Никанор быстро заморгал белесыми ресницами: разве дело в съеденной гусыне? Нет, он хочет рассказать, как нечистая сила мутит человеку разум в сумеречный час, когда поля теряются в дымке, а лебедь один-одинешенек белым призраком плавает посреди озера. Что творят с человеком эти сумерки, эти волны… Темнеет, уже не знаешь, на каком ты свете, куда тихо скользит это белое видение в ночи… А вон и Руца, моет ноги на берегу. Вдруг слышит:
«Эй, Руца! Смотри, лебедь на воде. Хорош, а? Прямо картинка, я не я буду — красота!»
Георге к берегу спустился — кому же еще быть? — ружьишко положил на землю.
«Все одна да одна, как этот лебедь, не скучно тебе, Руца? Когда замуж пойдешь?»
Руца будто не слышит: «Что сказал, баде?»
Георге погромче: «Говорю, не найдется у тебя корочки хлеба?»
«Что, бэдика, проголодался?»
«А ты поди сюда, иди, не бойся, давай накормим лебедя. Или хочешь, я его подстрелю?»
Шутит Георге. У кого поднимется рука выстрелить в лебедя, который бесшумно кружит по темной озерной глади? И Руца подошла поближе, а он, Георге: «Да ты садись, скажу что-то… Слыхала историю про дойную птицу?.. Она кормит грудью своих детенышей».
Руца присела, уперлась щекой о мокрые коленки: не хлебнул ли сторож лишку? И к чему завел разговор? Она ждет, пока подсохнут ноги, а Георге знай свое: «Есть у них крылья, спят они вниз головой и птенцов кормят молоком, фа. Гнезда не заводят, а детеныши вопьются в материнскую грудь да так и растут».
«Это сказка, да?» — удивляется Руца.
«Какие сказки… Они доятся в наказание, потому что посмели вкусить Христова тела».
Руца полушутя отмахнулась:
«Брось, баде, выдумки повторять! С каких пор птицы стали доиться?»

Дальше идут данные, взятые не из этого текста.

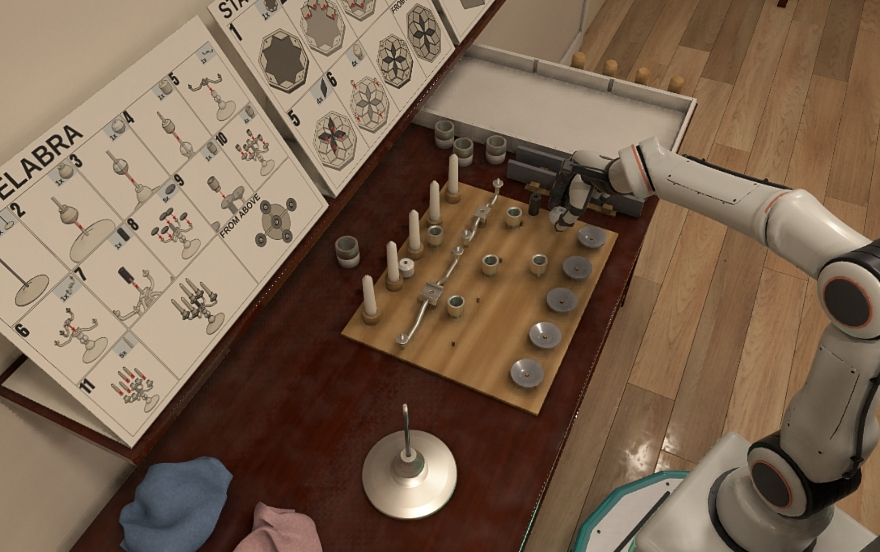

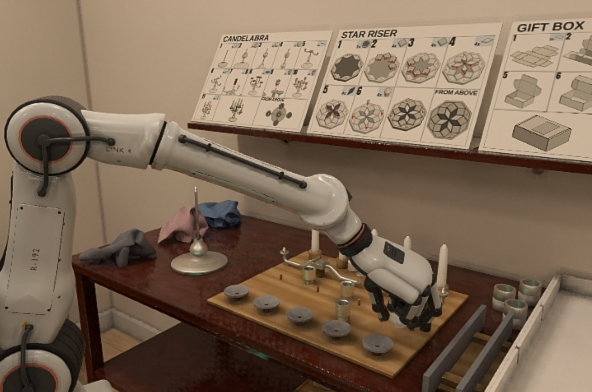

«Садись поближе и слушай, — говорит Георге. — С тех самых пор, как вкусили от юного, безгрешного тела Христова. Наш батюшка рассказывал, не помнишь? Забралась как-то в церковь мышь. А много ли там поживишься? Не амбар с зерном, недолго и лапки протянуть с голодухи. Рыскала, рыскала — кругом темень, одни стены да поп гнусавит. Унюхала наконец съестное, бросилась на еду, и попался еж кусочек просвиры. Ну, будь что будет, решила подкрепиться. Попы говорят, что просвира есть воплощение тела Христа на земле. Грызет себе мышка просвирку, а за спиной у нее крылья растут. Что такое, откуда? Неужели бог и наказывает за такой грех? Полетела, интересно же попробовать. А как взмыла под купол, тут ее господь окончательно проклял: «Ничтожество! Повелеваю тебе отныне летать только во тьме кромешной, детеныши в тебя вопьются и будут сосать на лету, а при свете дня станешь висеть вниз головой, как сухой лист на паутинке!..»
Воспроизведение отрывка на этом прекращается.